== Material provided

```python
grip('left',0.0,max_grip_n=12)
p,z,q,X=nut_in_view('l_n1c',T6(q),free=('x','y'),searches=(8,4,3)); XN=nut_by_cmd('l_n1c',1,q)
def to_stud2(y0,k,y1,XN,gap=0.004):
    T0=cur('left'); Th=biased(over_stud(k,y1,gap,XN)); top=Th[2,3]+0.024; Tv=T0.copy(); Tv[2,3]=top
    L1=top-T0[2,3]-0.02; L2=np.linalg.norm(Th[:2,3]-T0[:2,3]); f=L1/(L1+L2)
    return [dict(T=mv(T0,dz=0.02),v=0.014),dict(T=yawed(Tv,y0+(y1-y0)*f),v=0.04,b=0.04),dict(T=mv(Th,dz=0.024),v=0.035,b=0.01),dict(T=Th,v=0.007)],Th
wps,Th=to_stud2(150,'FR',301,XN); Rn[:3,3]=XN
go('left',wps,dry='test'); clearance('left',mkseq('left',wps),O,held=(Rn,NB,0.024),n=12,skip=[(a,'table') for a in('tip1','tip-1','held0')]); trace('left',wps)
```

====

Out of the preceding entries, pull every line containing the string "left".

grip('left',0.0,max_grip_n=12)
    T0=cur('left'); Th=biased(over_stud(k,y1,gap,XN)); top=Th[2,3]+0.024; Tv=T0.copy(); Tv[2,3]=top
go('left',wps,dry='test'); clearance('left',mkseq('left',wps),O,held=(Rn,NB,0.024),n=12,skip=[(a,'table') for a in('tip1','tip-1','held0')]); trace('left',wps)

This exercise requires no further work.